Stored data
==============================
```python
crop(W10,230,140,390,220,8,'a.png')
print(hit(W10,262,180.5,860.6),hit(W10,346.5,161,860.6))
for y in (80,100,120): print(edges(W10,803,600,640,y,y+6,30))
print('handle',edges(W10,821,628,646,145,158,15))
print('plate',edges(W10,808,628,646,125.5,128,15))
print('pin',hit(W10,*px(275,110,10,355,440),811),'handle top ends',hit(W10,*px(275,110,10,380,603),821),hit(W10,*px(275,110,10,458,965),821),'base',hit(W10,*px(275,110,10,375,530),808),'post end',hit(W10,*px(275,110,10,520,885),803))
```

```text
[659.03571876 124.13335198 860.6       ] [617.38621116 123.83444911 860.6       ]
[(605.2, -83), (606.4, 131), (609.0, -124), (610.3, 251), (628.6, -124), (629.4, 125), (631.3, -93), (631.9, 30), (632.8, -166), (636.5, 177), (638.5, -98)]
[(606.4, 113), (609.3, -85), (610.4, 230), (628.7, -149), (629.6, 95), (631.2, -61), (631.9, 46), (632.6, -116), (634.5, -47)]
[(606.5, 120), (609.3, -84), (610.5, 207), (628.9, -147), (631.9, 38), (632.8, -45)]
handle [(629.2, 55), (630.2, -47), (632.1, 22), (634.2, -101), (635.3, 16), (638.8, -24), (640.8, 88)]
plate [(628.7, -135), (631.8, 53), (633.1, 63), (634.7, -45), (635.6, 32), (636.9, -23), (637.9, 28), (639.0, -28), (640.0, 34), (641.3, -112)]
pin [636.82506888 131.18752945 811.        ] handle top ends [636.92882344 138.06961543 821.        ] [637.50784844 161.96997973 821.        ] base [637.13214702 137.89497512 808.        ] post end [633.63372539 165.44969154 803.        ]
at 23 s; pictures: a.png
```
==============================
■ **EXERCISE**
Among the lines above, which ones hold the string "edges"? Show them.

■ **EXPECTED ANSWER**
for y in (80,100,120): print(edges(W10,803,600,640,y,y+6,30))
print('handle',edges(W10,821,628,646,145,158,15))
print('plate',edges(W10,808,628,646,125.5,128,15))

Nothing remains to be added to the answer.